Desinibição comportamental

Exemplo: xingar as pessoas ou falar o que vier a cabeça sem pensar.

– Flutuação atencional

Por exemplo: o foco de atenção se torna lábil (instável) e a pessoa perde a meta/objetivo do que estava fazendo, como quando está fazendo uma atividade qualquer e interrompe para atender ao telefone e quando desliga não retoma a atividade que fazia anteriormente.

Dificuldade em flexibilizar o pensamento

Exemplo: muita rigidez expressa na dificuldade de pensar em soluções e estratégias alternativas para solucionar um problema, seja ele de que natureza for.
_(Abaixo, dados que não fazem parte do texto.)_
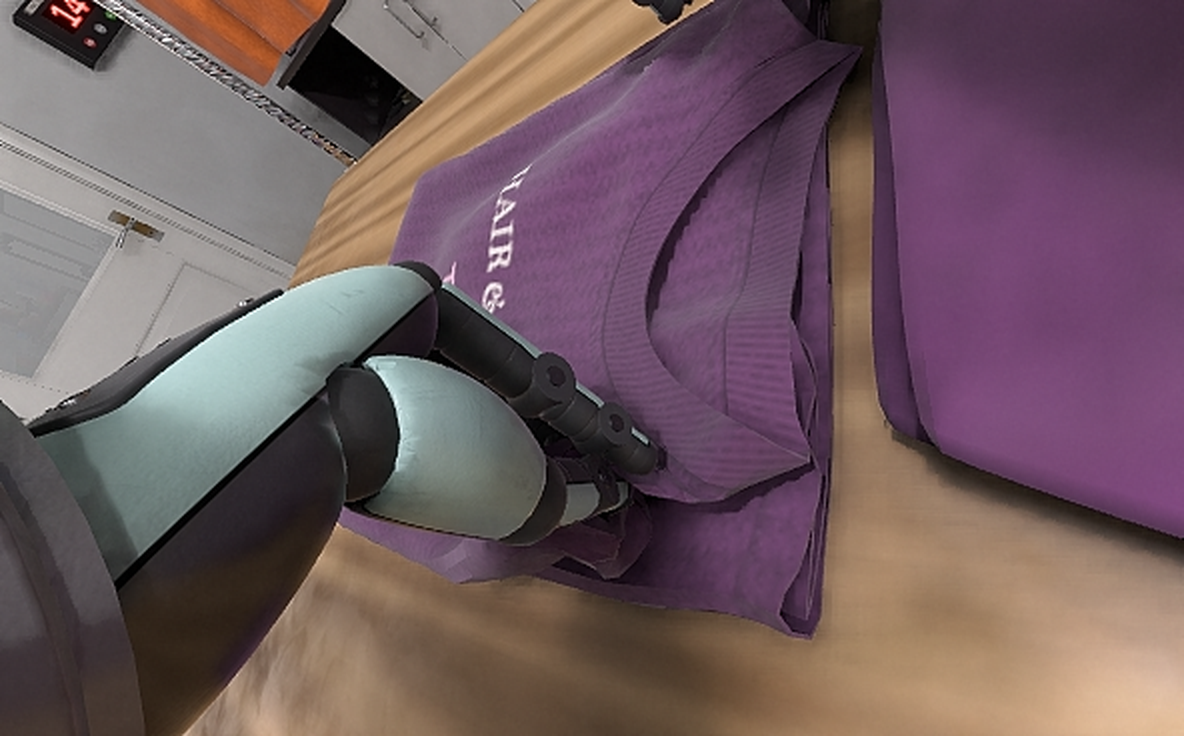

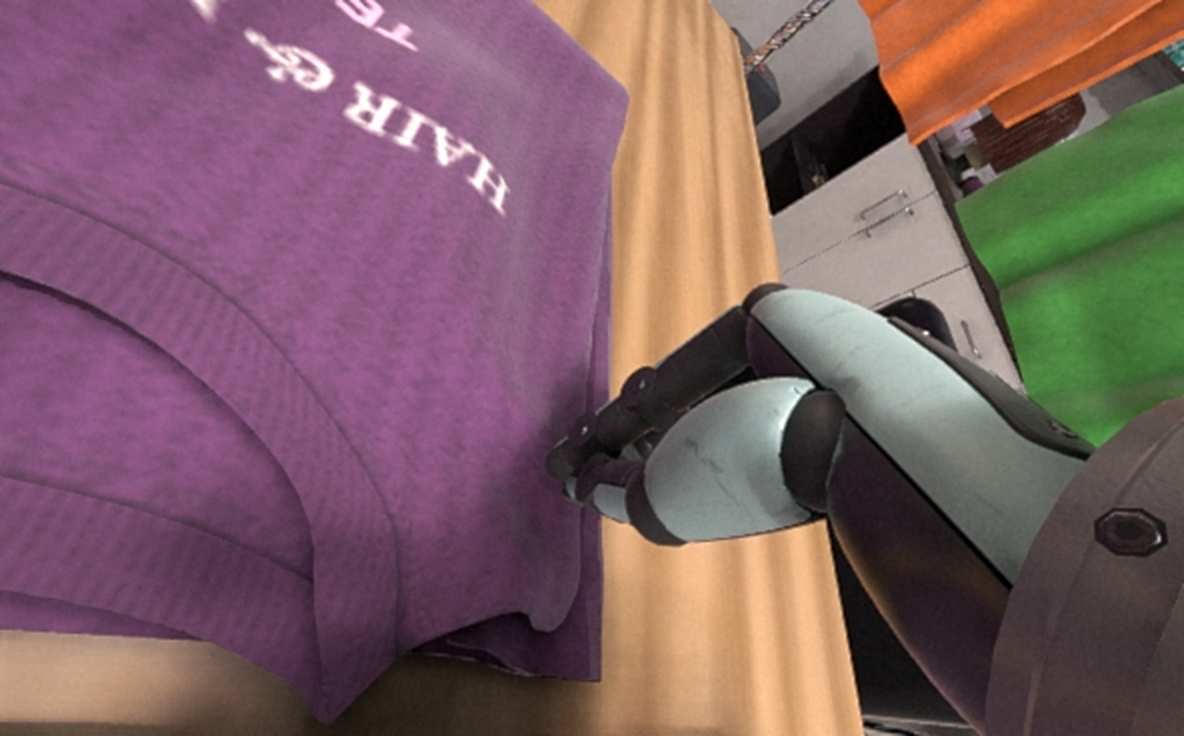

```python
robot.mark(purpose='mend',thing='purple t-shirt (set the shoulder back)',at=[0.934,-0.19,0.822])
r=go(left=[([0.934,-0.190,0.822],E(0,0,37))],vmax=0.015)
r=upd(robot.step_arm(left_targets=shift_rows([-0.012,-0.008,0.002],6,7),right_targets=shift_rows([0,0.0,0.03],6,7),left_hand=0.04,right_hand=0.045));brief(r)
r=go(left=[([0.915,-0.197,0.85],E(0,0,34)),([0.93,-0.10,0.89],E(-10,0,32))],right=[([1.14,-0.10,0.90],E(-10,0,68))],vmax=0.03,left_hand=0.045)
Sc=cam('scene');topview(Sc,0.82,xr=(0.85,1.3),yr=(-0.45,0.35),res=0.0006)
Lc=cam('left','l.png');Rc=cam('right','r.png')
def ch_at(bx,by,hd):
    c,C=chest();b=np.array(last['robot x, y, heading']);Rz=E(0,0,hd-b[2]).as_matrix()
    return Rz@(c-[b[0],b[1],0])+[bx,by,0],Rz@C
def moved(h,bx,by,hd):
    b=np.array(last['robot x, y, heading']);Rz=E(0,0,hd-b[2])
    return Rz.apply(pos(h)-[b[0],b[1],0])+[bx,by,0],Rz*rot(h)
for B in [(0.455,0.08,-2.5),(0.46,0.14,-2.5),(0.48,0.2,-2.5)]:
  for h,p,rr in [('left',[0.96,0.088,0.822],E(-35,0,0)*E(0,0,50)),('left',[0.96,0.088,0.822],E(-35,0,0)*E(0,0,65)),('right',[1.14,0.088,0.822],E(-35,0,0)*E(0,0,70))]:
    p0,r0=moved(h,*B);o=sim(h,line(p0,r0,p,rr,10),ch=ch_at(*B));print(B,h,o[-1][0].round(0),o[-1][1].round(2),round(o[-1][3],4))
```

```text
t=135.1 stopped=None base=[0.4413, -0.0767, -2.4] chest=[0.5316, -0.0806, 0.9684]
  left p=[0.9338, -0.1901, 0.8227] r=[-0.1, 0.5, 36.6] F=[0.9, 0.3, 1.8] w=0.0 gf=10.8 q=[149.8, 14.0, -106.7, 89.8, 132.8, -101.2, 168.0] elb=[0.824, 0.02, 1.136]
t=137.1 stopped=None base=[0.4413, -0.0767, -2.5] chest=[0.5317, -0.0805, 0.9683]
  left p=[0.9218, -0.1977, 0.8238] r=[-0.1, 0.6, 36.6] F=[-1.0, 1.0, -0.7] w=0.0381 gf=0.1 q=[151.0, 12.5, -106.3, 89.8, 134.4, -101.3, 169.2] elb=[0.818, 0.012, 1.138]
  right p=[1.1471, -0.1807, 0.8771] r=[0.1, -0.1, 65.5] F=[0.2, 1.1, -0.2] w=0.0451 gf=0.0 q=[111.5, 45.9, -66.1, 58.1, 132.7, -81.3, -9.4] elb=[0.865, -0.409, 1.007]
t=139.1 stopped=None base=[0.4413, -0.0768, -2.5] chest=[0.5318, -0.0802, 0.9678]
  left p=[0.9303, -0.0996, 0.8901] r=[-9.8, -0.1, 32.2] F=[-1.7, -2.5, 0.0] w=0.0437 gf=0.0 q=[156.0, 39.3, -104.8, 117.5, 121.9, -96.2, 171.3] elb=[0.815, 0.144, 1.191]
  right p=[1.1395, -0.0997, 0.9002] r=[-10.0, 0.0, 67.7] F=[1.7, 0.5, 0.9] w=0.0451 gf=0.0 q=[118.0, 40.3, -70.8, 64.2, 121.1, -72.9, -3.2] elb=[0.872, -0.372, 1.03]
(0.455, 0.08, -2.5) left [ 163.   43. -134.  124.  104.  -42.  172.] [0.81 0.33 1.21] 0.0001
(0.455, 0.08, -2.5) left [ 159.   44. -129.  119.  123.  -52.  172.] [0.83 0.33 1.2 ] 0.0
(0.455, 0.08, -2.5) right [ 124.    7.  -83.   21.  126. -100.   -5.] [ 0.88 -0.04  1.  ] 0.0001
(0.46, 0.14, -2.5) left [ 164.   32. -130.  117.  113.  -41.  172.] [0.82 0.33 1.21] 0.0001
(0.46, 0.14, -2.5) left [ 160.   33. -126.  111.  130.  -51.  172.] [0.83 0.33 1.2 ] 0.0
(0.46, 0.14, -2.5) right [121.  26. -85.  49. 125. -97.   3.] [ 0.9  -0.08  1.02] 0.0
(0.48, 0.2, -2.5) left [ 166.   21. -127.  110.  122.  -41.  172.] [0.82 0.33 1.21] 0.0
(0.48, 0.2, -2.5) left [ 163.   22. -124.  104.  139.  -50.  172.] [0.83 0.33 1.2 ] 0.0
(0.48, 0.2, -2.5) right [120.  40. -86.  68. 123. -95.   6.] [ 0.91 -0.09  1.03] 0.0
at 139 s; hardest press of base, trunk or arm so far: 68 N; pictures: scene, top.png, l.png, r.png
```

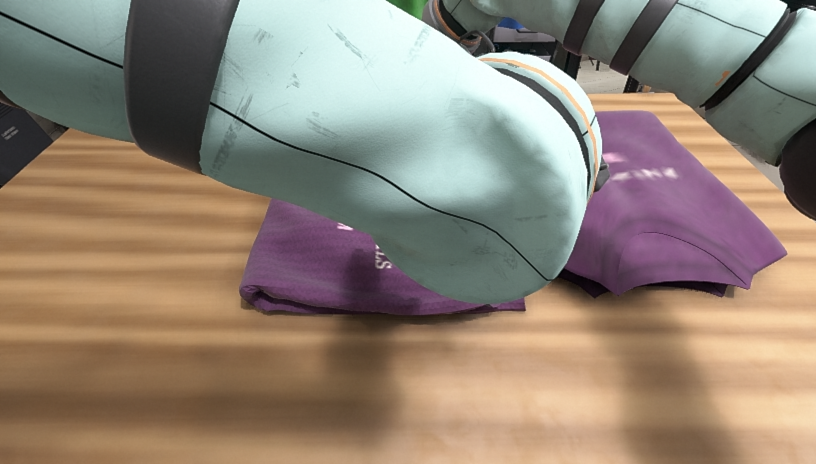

Comprometimento na habilidade de solucionar problema

Essa nem precisa de exemplos.

Alteração da personalidade

Como exemplo podemos pensar no *caso Phineas Gage que se comporta de forma diferente ao período pré-lesão. Passando a fazer uso de linguagem obscena, torna-se um piadista em situações cujo contexto social requer certa polidez. Este caso é muito citado nos textos de neurociências e neuropsicologia.

Exposição a comportamentos de risco

Exemplo: o sujeito desrespeita autoridades ou hierarquias, faz uso de drogas.

Falta de iniciativa

O sujeito não inicia um comportamento sozinho, só toma a iniciativa se for solicitado.

Desregulação emocional

A pessoa apresenta o humor lábil e oscilante, irritabilidade e agressividade, por exemplo.

Como vimos lesões ou disfunções nas regiões pré-frontais dos lobos frontais podem resultar em perturbações das funções executivas e consequentemente afetariam indiretamente todos os processos cognitivos. Portanto, uma correta avaliação do quadro clínico, incluindo uma avaliação neuropsicológica, poderá auxiliar no entendimento dos problemas cognitivos e especialmente na formulação de um adequado plano de tratamento, levando em consideração as habilidades e dificuldades do paciente.

* Phineas Gage (1823-1860) foi um operário americano que, num acidente com explosivos, teve seu cérebro perfurado por uma barra de metal, sobrevivendo apesar da gravidade do acidente. Após o ocorrido, Phineas, que aparentemente não tinha sequelas, apresentou uma mudança acentuada de comportamento, sendo objeto para estudos entre neurocientistas.